Edit 1: Let's eliminate $x_3$ as we know that $x_2=x_3$. The problem simplifies to $$\ \min_{x_1,\ x_2}\ -x_1^{1/3} -x_2 \quad s.t. \\ x_1 \geq0,\ x_2 \geq 0 \\ p_1x_1 + (p_2 + p_3)x_2 \leq I $$ $$\ \mathcal L(x_1, x_2)=-x_1^{1/3} -x_2 + \lambda_1(-x_1) + \lambda_2(-x_2) + \lambda(p_1x_1 + (p_2 + p_3)x_2 - I) $$ Edit 2: I see solving the Lagrangian can be tough. Let's simplify, we know that all constraints cannot be active at the same time. It will yield an utility of zero.

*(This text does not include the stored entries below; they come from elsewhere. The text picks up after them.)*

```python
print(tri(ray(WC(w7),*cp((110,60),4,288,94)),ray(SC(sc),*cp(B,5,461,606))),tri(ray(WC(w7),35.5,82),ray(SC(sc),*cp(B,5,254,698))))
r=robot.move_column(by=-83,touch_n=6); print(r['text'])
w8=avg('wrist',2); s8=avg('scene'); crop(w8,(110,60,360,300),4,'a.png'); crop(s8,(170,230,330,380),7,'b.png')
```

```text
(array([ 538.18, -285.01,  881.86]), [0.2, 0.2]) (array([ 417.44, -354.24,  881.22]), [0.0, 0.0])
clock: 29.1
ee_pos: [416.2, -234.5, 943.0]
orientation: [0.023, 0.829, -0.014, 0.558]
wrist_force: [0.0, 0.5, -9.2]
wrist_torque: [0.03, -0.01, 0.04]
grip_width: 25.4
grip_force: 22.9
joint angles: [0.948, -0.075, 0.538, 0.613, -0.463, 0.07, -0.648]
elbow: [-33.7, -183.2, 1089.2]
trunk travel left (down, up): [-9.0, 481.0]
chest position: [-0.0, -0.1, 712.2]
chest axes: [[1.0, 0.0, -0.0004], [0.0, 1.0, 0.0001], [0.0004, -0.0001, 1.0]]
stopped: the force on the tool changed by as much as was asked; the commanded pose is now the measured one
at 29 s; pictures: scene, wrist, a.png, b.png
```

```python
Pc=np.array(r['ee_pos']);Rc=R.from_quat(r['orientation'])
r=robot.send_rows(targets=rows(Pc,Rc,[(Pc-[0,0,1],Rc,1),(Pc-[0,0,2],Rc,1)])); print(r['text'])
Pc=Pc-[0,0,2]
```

Case-1: $x_1=0, x_2>0$ You can check algebraically, $x_2=\frac{I}{p_2+p_3}$. Hence, utility$(U)=\frac{I}{p_2+p_3}$
Case-2: $x_1>0, x_2=0$ You can check algebraically, $x_1=\frac{I}{p_1}$. Hence, utility$(U)=\left(\frac{I}{p_1}\right)^{1/3}$
Case-3 $x_1>0, x_2>0$ You can now use the Lagrangian, its much simpler than the original Lagrangian problem because $\lambda_1=\lambda_2=0$ $$\ \mathcal L(x_1, x_2)=-x_1^{1/3} -x_2 + \lambda(p_1x_1 + (p_2 + p_3)x_2 - I)\\ \frac{\partial\mathcal L}{\partial x_1} = 0 \implies x_1 = \left(\frac{1}{3\lambda p_1}\right)^{3/2}\\ \frac{\partial\mathcal L}{\partial x_2} = 0 \implies \lambda = \frac{1}{p_2+p_3}\\ \text{Use the constraint, }p_1x_1 + (p_2 + p_3)x_2 = I \text{ to find } x_2 $$ You can simply finish saying the solution is $\max$ of all three cases. As per the KKT conditions are concerned, one of the three solutions will satisfy KKT Conditions depending on $p_1, p_2, p_3 \text{ and } I$. Note that this is no different from the original problem and hence, KKT condition should be satisfied by one of the three depending on $p_1, p_2, p_3 \text{ and } I$. We could have obtained the same solution using the original Lagrangian. Even there we would have ended up with a $\max$ because of $\lambda_1, \lambda_2$ and invoking KKT.